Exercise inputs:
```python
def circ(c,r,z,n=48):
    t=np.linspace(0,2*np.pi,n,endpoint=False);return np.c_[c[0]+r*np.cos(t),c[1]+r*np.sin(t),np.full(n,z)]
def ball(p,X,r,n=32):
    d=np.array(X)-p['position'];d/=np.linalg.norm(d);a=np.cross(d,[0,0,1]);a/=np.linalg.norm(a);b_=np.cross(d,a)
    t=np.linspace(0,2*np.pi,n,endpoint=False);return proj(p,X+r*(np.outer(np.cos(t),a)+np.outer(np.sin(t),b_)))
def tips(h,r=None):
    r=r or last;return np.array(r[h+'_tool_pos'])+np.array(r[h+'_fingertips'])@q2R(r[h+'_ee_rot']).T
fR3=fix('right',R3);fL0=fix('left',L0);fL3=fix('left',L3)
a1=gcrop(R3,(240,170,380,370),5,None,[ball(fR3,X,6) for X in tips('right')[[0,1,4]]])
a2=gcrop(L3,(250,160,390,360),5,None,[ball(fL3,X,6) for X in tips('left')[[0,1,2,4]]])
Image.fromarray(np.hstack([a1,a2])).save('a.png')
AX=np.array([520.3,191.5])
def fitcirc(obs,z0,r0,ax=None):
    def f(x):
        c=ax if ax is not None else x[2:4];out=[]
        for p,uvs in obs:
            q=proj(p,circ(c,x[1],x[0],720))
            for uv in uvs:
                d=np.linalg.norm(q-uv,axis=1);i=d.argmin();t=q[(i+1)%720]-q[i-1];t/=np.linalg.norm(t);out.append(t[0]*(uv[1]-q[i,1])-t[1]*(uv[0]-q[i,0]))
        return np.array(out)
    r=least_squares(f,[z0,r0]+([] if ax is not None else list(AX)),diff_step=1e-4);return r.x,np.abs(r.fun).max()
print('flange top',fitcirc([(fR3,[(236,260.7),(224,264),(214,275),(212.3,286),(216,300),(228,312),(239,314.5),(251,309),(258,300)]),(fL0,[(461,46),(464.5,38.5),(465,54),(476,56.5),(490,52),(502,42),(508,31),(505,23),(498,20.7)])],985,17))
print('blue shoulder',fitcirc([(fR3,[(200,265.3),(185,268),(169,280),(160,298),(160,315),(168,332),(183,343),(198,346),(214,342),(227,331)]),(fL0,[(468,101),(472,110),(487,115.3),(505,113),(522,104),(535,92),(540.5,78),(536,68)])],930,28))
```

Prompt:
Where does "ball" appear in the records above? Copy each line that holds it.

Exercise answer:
def ball(p,X,r,n=32):
a1=gcrop(R3,(240,170,380,370),5,None,[ball(fR3,X,6) for X in tips('right')[[0,1,4]]])
a2=gcrop(L3,(250,160,390,360),5,None,[ball(fL3,X,6) for X in tips('left')[[0,1,2,4]]])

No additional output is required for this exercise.